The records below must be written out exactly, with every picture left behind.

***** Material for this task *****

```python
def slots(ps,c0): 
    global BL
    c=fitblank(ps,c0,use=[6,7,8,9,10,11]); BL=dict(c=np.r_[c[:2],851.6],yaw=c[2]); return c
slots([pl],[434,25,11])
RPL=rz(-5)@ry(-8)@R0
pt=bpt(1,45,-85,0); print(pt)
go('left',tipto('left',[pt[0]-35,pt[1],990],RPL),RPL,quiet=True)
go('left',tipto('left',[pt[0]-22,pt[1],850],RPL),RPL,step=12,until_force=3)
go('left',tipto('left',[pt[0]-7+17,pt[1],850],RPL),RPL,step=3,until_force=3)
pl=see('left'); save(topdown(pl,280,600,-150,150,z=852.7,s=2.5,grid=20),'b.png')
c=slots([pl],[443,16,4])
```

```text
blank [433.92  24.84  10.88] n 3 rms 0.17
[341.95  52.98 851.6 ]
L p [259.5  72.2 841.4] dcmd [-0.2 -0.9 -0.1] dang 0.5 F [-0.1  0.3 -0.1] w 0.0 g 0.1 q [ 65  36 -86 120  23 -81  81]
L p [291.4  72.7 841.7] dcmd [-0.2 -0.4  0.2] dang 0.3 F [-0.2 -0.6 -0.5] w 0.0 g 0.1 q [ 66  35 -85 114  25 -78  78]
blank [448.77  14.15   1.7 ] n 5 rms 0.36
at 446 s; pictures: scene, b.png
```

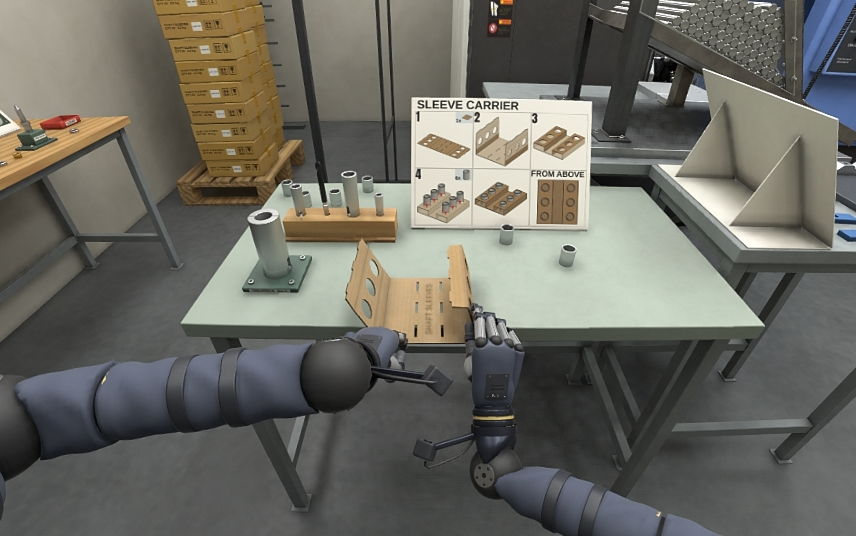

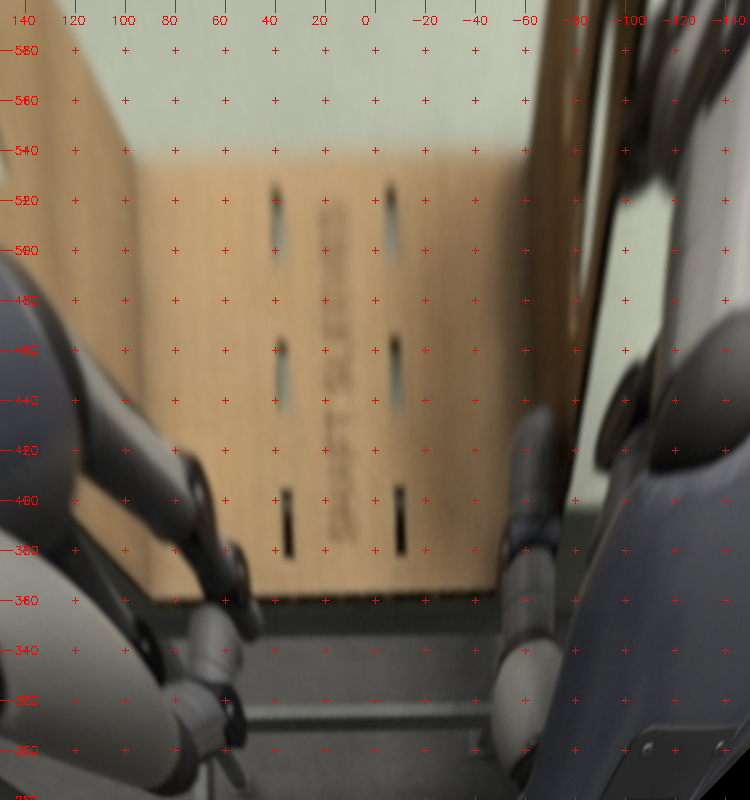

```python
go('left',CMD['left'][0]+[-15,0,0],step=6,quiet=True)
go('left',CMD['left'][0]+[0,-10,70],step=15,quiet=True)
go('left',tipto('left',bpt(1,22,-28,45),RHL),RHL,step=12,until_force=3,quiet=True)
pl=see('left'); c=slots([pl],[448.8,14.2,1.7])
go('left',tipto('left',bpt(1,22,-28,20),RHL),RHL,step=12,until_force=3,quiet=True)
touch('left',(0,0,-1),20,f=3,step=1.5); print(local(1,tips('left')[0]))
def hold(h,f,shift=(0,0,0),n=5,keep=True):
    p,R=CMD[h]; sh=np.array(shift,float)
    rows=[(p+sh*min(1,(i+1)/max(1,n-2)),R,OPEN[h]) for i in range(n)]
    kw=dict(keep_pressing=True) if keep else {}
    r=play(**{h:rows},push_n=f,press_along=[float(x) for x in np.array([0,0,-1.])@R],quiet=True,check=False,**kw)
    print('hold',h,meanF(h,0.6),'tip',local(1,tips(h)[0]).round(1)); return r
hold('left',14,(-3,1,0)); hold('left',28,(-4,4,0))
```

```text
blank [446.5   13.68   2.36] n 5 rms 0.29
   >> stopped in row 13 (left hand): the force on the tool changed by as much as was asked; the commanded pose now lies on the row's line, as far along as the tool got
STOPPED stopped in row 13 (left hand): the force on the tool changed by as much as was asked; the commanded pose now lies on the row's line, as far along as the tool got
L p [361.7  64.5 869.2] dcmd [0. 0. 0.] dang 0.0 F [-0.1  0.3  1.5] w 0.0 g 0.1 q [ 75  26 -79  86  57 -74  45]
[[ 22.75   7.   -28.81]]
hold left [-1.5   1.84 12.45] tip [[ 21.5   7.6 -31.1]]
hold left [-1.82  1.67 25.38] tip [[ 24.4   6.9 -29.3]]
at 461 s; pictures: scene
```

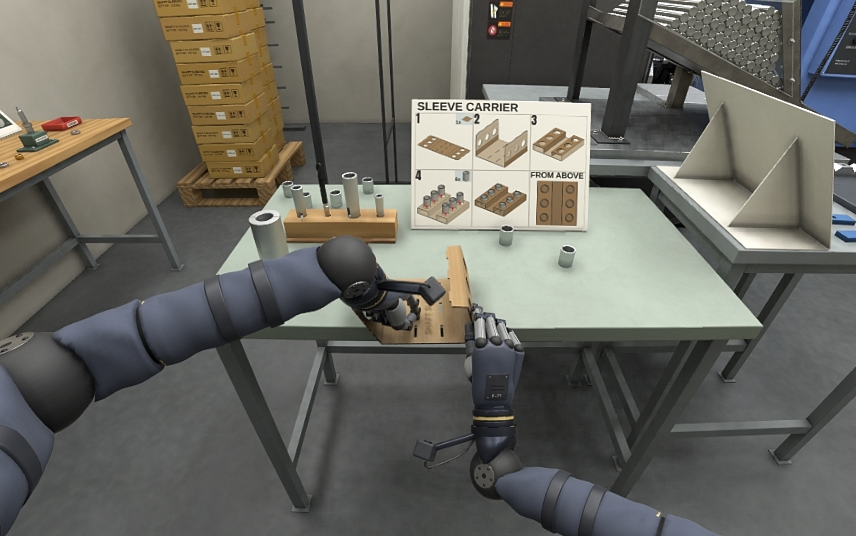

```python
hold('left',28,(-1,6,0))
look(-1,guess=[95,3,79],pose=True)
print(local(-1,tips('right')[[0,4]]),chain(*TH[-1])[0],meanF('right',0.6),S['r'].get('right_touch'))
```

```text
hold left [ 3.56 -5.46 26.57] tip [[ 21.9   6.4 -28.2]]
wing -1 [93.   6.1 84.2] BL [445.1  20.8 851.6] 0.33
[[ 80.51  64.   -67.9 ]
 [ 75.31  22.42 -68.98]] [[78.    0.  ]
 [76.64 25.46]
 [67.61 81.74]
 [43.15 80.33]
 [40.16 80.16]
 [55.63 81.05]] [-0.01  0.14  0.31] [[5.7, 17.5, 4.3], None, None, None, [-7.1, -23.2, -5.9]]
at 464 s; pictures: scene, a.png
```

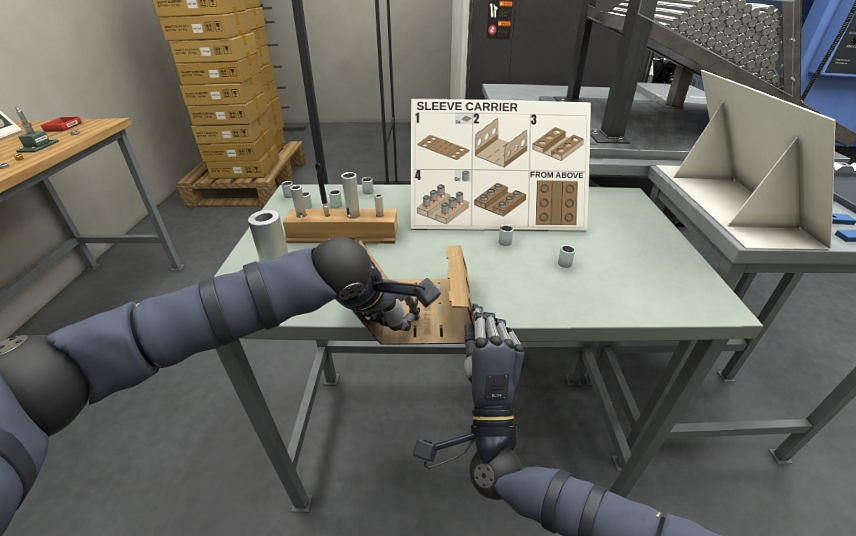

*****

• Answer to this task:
```python
def slots(ps,c0): 
    global BL
    c=fitblank(ps,c0,use=[6,7,8,9,10,11]); BL=dict(c=np.r_[c[:2],851.6],yaw=c[2]); return c
slots([pl],[434,25,11])
RPL=rz(-5)@ry(-8)@R0
pt=bpt(1,45,-85,0); print(pt)
go('left',tipto('left',[pt[0]-35,pt[1],990],RPL),RPL,quiet=True)
go('left',tipto('left',[pt[0]-22,pt[1],850],RPL),RPL,step=12,until_force=3)
go('left',tipto('left',[pt[0]-7+17,pt[1],850],RPL),RPL,step=3,until_force=3)
pl=see('left'); save(topdown(pl,280,600,-150,150,z=852.7,s=2.5,grid=20),'b.png')
c=slots([pl],[443,16,4])
```

```text
blank [433.92  24.84  10.88] n 3 rms 0.17
[341.95  52.98 851.6 ]
L p [259.5  72.2 841.4] dcmd [-0.2 -0.9 -0.1] dang 0.5 F [-0.1  0.3 -0.1] w 0.0 g 0.1 q [ 65  36 -86 120  23 -81  81]
L p [291.4  72.7 841.7] dcmd [-0.2 -0.4  0.2] dang 0.3 F [-0.2 -0.6 -0.5] w 0.0 g 0.1 q [ 66  35 -85 114  25 -78  78]
blank [448.77  14.15   1.7 ] n 5 rms 0.36
at 446 s; pictures: scene, b.png
```



```python
go('left',CMD['left'][0]+[-15,0,0],step=6,quiet=True)
go('left',CMD['left'][0]+[0,-10,70],step=15,quiet=True)
go('left',tipto('left',bpt(1,22,-28,45),RHL),RHL,step=12,until_force=3,quiet=True)
pl=see('left'); c=slots([pl],[448.8,14.2,1.7])
go('left',tipto('left',bpt(1,22,-28,20),RHL),RHL,step=12,until_force=3,quiet=True)
touch('left',(0,0,-1),20,f=3,step=1.5); print(local(1,tips('left')[0]))
def hold(h,f,shift=(0,0,0),n=5,keep=True):
    p,R=CMD[h]; sh=np.array(shift,float)
    rows=[(p+sh*min(1,(i+1)/max(1,n-2)),R,OPEN[h]) for i in range(n)]
    kw=dict(keep_pressing=True) if keep else {}
    r=play(**{h:rows},push_n=f,press_along=[float(x) for x in np.array([0,0,-1.])@R],quiet=True,check=False,**kw)
    print('hold',h,meanF(h,0.6),'tip',local(1,tips(h)[0]).round(1)); return r
hold('left',14,(-3,1,0)); hold('left',28,(-4,4,0))
```

```text
blank [446.5   13.68   2.36] n 5 rms 0.29
   >> stopped in row 13 (left hand): the force on the tool changed by as much as was asked; the commanded pose now lies on the row's line, as far along as the tool got
STOPPED stopped in row 13 (left hand): the force on the tool changed by as much as was asked; the commanded pose now lies on the row's line, as far along as the tool got
L p [361.7  64.5 869.2] dcmd [0. 0. 0.] dang 0.0 F [-0.1  0.3  1.5] w 0.0 g 0.1 q [ 75  26 -79  86  57 -74  45]
[[ 22.75   7.   -28.81]]
hold left [-1.5   1.84 12.45] tip [[ 21.5   7.6 -31.1]]
hold left [-1.82  1.67 25.38] tip [[ 24.4   6.9 -29.3]]
at 461 s; pictures: scene
```


```python
hold('left',28,(-1,6,0))
look(-1,guess=[95,3,79],pose=True)
print(local(-1,tips('right')[[0,4]]),chain(*TH[-1])[0],meanF('right',0.6),S['r'].get('right_touch'))
```

```text
hold left [ 3.56 -5.46 26.57] tip [[ 21.9   6.4 -28.2]]
wing -1 [93.   6.1 84.2] BL [445.1  20.8 851.6] 0.33
[[ 80.51  64.   -67.9 ]
 [ 75.31  22.42 -68.98]] [[78.    0.  ]
 [76.64 25.46]
 [67.61 81.74]
 [43.15 80.33]
 [40.16 80.16]
 [55.63 81.05]] [-0.01  0.14  0.31] [[5.7, 17.5, 4.3], None, None, None, [-7.1, -23.2, -5.9]]
at 464 s; pictures: scene, a.png
```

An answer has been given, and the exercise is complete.